Il importe de trouver une articulation fine
entre les apports de la recherche et les outils
techniques d'aide à la décision politique qui
sont à géométrie variable (commande de rapports,
mise en place de groupes de travail, apports
extérieurs). M. Guillaume a également rappelé
que la recherche, par ses constats et
propositions, ne traduit pas forcément les
valeurs qui seront ensuite portées par le
législateur. La composition de cet atelier
reflétait également le postulat rappelé par le
Professeur Hugues Fulchiron :
« la recherche appartient à tous y
compris aux praticiens qui constituent
d'indispensables "vigiles" passeurs
d'idées ». C'est dans cette tonalité
que sont intervenus successivement Me Béatrice
Weiss-Gout, avocat au Barreau de Paris et membre
du Conseil national des Barreaux, Me Jacques
Combret, notaire, rapporteur du 95 e Congrès des
notaires et M. Alain Chene, magistrat, juge aux
affaires familiales.
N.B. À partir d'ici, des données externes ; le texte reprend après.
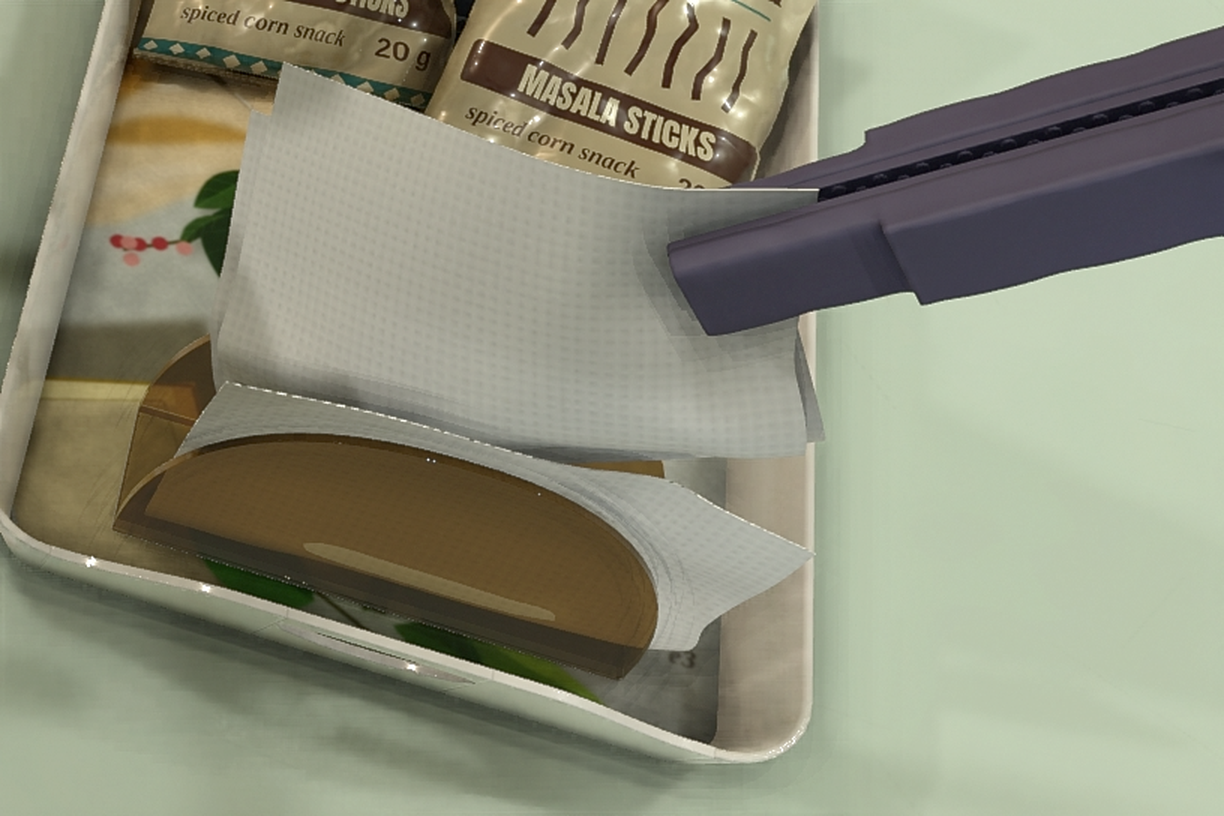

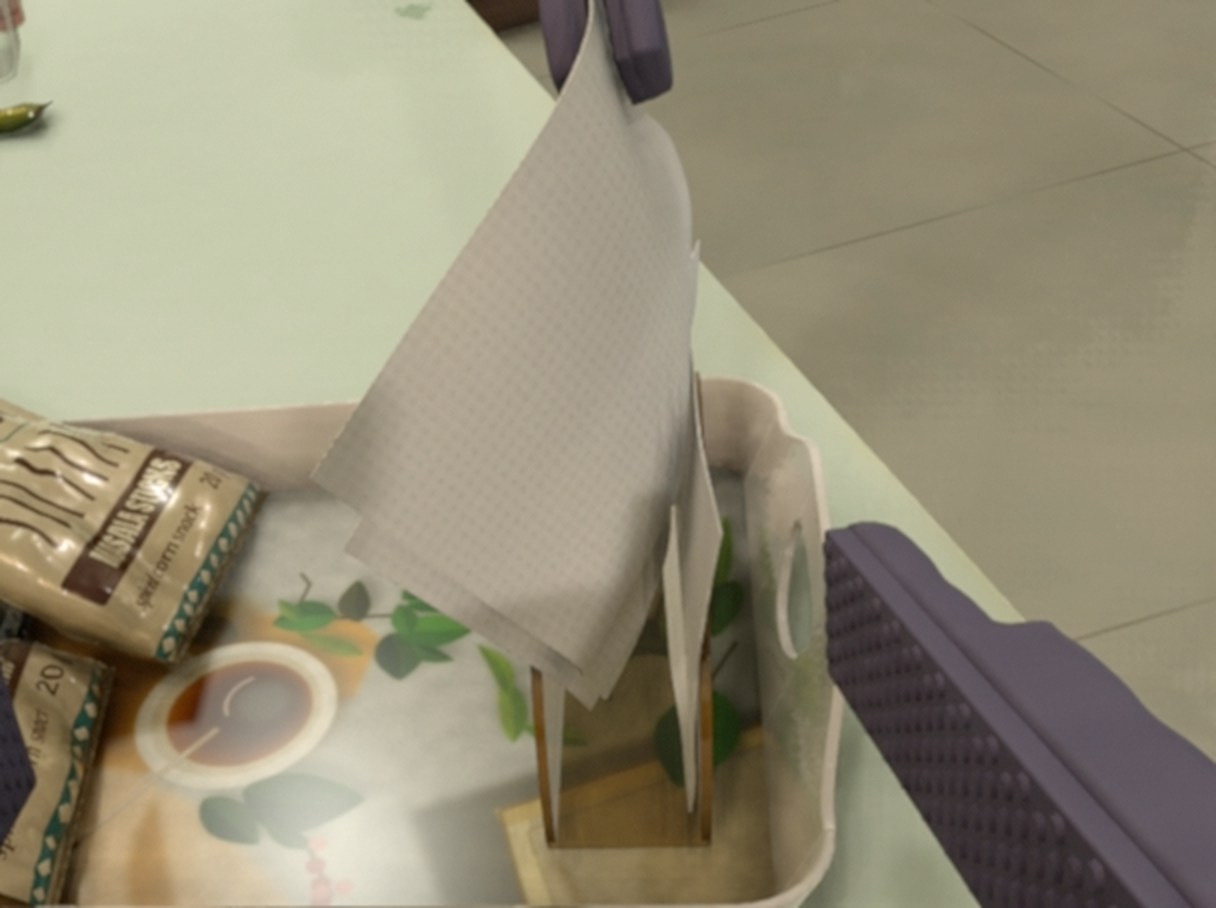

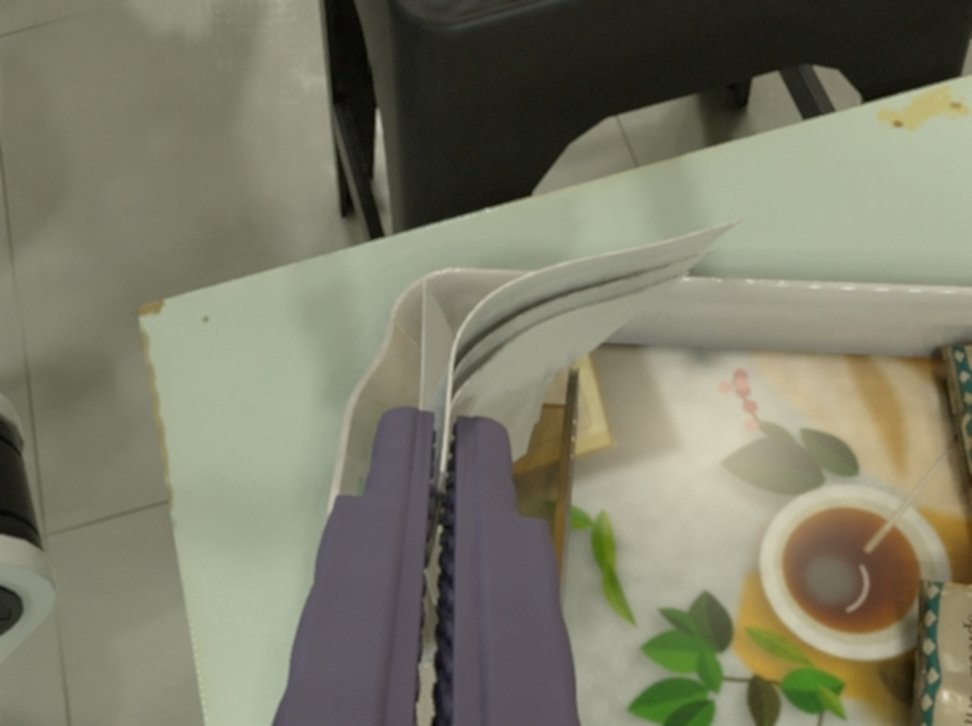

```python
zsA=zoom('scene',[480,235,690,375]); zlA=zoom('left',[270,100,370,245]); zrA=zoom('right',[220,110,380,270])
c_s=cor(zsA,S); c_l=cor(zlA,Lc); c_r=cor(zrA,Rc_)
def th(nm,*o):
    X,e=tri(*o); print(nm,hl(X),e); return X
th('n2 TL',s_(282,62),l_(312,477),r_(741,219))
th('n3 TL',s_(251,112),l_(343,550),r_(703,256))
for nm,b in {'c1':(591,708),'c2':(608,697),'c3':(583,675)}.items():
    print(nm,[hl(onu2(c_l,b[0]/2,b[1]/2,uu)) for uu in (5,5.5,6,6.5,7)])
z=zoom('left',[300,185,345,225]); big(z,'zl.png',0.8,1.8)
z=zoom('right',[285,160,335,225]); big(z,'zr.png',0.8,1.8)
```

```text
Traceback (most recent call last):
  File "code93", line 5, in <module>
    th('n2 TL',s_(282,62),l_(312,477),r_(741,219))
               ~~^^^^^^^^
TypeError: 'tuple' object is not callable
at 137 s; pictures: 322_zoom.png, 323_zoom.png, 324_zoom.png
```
Me
Weiss-Gout a rappelé l'importance de la
privatisation des rapports familiaux et de leur
contractualisation. La construction d'outils
juridiques nouveaux, tels que les pactes de
famille devraient constituer un élément
intéressant de recherche, tout comme devrait se
développer une réflexion approfondie, in
concreto sur ce que pourrait être demain un
véritable tribunal de la famille. Me
Combret a souligné combien les
notaires, par leurs pratiques de proximité,
venaient à être les témoins de modifications
dans les comportements qui méritaient d'être
rapidement décodés. Il s'est attardé plus
particulièrement sur les effets du
vieillissement de la population, des
superpositions de générations, des partages
intergénérationnels et des recompositions
familiales. De même la recherche pourrait
s'intéresser, dans un temps proche, à l'adoption
d'une loi nouvelle et sa première période de
mise en œuvre, sur les ajustements à apporter,
comme par exemple pour certaines dispositions de
la loi améliorant la situation du conjoint
survivant. Enfin, M. Chene
a fait part de l'intérêt qu'il y aurait à
développer des études détaillées sur la
détermination du contenu de la loi étrangère
(DIP et droit comparé). Il a également souhaité
que dans une matière réputée a priori
« faiblement technique » et où les
décisions peuvent paraître peu déterminées par
la loi, il puisse être dégagé, par l'étude des
décisions des juges aux affaires familiales, des
lignes directrices. Il a cependant souligné que
la recherche et ses résultats ne pouvaient être
qu'un élément dans la prise de décision, le
pouvoir d'appréciation restant celui du juge aux
affaires familiales. La recherche
pluridisciplinaire pourrait notamment porter sur
la résidence du très jeune enfant. La recherche
ne doit cependant pas, selon M. Chene, formuler
des prescriptions que la loi ne s'autorise pas.